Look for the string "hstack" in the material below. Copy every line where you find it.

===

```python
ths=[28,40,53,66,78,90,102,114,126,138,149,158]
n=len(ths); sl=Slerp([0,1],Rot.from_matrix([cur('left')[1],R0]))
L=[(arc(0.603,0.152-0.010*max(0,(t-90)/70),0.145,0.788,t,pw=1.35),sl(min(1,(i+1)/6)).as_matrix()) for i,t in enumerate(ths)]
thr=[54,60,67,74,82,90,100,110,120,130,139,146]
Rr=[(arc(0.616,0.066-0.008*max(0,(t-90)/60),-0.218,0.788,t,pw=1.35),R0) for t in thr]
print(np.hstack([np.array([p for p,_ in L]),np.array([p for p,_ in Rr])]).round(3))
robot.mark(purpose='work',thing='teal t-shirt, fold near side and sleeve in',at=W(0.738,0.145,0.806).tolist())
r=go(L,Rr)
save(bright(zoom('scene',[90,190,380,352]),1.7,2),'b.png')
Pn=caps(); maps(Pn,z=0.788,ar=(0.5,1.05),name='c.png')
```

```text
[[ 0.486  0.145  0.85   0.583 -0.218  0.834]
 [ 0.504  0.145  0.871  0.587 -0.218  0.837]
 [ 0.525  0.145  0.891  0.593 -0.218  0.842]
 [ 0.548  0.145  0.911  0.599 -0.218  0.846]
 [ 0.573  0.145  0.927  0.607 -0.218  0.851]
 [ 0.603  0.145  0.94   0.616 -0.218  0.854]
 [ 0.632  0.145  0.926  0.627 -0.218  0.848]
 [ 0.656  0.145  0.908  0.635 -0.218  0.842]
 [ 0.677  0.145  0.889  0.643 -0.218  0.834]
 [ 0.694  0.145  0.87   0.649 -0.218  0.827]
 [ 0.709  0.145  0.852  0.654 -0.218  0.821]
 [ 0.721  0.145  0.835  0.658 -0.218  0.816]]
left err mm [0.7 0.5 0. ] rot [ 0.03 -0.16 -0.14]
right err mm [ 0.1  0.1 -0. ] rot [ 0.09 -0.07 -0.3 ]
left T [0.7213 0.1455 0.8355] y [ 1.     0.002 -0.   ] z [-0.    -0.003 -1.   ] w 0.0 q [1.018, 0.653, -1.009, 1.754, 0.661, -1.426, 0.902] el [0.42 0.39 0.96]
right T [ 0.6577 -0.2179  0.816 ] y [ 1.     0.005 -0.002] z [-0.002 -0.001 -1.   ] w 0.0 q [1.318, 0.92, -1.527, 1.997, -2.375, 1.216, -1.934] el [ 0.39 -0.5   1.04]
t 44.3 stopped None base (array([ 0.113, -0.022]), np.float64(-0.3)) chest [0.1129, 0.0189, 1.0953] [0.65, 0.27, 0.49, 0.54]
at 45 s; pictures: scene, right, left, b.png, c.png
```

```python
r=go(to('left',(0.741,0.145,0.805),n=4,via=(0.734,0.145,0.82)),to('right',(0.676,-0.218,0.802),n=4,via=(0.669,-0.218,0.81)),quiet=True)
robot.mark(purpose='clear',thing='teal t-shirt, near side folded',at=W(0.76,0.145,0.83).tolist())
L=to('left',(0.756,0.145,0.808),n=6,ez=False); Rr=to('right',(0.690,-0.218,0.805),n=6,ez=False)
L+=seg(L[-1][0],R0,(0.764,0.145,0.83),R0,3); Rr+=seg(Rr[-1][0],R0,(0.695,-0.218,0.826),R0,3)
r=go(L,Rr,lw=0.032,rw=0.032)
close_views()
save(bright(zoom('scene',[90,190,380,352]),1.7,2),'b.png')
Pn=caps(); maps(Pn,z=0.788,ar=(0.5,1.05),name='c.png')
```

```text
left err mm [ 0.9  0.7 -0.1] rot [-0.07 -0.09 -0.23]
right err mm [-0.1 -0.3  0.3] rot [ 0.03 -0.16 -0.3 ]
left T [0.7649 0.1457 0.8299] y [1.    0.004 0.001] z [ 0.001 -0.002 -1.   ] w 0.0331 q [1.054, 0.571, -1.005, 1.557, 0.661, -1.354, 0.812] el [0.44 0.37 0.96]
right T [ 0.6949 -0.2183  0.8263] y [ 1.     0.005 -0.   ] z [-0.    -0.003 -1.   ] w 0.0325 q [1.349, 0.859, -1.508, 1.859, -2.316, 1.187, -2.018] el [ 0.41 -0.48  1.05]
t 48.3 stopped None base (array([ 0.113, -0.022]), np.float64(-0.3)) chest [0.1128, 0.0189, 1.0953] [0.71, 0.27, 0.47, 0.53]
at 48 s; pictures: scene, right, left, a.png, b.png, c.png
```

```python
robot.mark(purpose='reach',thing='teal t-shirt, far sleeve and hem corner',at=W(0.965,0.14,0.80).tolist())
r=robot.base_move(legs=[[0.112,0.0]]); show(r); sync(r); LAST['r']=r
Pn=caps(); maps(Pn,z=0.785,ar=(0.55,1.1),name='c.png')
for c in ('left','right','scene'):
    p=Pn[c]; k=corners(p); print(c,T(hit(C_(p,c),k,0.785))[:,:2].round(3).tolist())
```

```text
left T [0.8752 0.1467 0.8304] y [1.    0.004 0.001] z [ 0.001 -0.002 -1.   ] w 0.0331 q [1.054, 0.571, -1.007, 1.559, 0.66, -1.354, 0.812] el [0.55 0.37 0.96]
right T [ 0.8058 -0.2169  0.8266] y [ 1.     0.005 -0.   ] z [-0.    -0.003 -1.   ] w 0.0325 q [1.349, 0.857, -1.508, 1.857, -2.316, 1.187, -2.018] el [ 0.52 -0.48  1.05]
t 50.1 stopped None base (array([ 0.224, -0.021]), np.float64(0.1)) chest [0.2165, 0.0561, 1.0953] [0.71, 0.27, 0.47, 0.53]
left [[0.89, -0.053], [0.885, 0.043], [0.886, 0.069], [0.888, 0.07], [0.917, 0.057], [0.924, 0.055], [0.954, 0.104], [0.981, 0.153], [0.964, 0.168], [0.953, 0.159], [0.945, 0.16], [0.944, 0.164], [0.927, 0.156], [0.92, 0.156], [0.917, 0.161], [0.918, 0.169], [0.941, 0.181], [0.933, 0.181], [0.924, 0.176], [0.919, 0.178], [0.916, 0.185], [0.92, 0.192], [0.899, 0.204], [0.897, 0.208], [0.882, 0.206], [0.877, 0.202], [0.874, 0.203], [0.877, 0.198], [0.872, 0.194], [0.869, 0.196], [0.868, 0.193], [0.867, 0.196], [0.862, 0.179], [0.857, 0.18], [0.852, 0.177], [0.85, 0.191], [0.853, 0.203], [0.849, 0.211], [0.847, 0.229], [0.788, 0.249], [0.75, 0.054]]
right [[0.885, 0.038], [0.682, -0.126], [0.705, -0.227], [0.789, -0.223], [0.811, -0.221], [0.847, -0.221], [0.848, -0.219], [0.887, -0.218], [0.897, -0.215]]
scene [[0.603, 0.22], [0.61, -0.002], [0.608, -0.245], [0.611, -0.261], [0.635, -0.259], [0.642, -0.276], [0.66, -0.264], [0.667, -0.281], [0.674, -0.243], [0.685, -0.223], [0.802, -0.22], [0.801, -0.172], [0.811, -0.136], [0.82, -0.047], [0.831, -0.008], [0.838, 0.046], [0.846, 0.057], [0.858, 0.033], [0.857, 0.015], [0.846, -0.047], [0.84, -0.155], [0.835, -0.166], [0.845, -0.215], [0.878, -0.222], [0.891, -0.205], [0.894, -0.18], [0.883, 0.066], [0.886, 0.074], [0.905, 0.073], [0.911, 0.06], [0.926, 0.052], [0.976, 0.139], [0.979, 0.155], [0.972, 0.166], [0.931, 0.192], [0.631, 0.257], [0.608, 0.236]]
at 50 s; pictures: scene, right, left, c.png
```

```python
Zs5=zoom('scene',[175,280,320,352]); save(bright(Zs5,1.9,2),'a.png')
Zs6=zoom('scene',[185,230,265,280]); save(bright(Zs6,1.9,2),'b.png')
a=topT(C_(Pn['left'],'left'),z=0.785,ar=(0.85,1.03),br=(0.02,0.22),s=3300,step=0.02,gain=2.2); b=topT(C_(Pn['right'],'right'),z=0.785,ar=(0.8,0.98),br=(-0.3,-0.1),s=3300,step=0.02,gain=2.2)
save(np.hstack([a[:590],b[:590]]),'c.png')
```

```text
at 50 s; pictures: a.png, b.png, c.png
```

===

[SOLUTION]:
print(np.hstack([np.array([p for p,_ in L]),np.array([p for p,_ in Rr])]).round(3))
save(np.hstack([a[:590],b[:590]]),'c.png')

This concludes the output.